Unidentified cop will be allowed to sue BLM activist for injury after SCOTUS ruling

 April 16, 2024

A police officer who was injured during a Black Lives Matter-led protest in 2016 will finally have the chance to get some justice thanks to the U.S. Supreme Court.

According to The Hill, activist DeRay Mckesson's First Amendment appeal was turned away by the high court on Monday, clearing the way for an officer, identified only as John Doe, to file a lawsuit against the BLM leader.

The protest during which the officer was injured happened in the days after the police shooting of Alton Sterling in Baton Rouge, Louisiana.

Mckesson had organized a protest that blocked a highway outside of the police station, which ultimately resulted in the unnamed officer being hit with a "rock-like object."

The injury, according to reports, caused the officer brain trauma issues, among other issues, according to court documents filed in the lawsuit.

The Hill noted:

Mckesson did not throw the object, and it is undisputed that he never authorized the violence. But the officer claims that Mckesson’s leadership at the event still makes him liable for the unidentified culprit’s actions.

The BLM leader had already lost his First Amendment appeal attempt in lower courts, which forced the issue to SCOTUS to finally decide.

Attorneys with the American Civil Liberties Union (ACLU) issued a statement in the wake of the Supreme Court refusing to acknowledge the BLM leader's appeal, calling it "unfathomable."

"It is unfathomable under this Court’s First Amendment jurisprudence that a State would hold a protest leader liable in damages for a third party’s independent conduct that the leader himself neither incited, directed, authorized, nor ratified," ACLU lawyers wrote.

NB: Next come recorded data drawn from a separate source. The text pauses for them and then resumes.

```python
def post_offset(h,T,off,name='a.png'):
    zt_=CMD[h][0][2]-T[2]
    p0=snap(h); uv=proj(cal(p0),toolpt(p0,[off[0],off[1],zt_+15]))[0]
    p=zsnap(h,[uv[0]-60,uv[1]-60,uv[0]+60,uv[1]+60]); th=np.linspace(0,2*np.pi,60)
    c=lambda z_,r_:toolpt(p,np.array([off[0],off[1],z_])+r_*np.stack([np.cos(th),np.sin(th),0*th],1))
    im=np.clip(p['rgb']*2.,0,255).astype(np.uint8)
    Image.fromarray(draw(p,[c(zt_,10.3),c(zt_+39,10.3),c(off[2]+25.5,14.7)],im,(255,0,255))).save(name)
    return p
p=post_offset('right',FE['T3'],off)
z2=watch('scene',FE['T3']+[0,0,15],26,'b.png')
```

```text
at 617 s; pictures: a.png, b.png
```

Lawyers for the police officer issued their own statement, arguing that the First Amendment, when it rises to the level of violence, needs to be contained.

"There is nothing un-American or unconstitutional about chilling speech designed specifically and effectively to engage police officers, where time after time the time, the place and manner of the speech has resulted in looting, property destruction, business closures, personal injury, economic loss, bystander and police injury," his lawyers wrote.

They added, "The time, place and manner of delivering First Amended protected speech matters."

Further details regarding the unidentified Louisiana police officer's lawsuit against Mckesson were unavailable.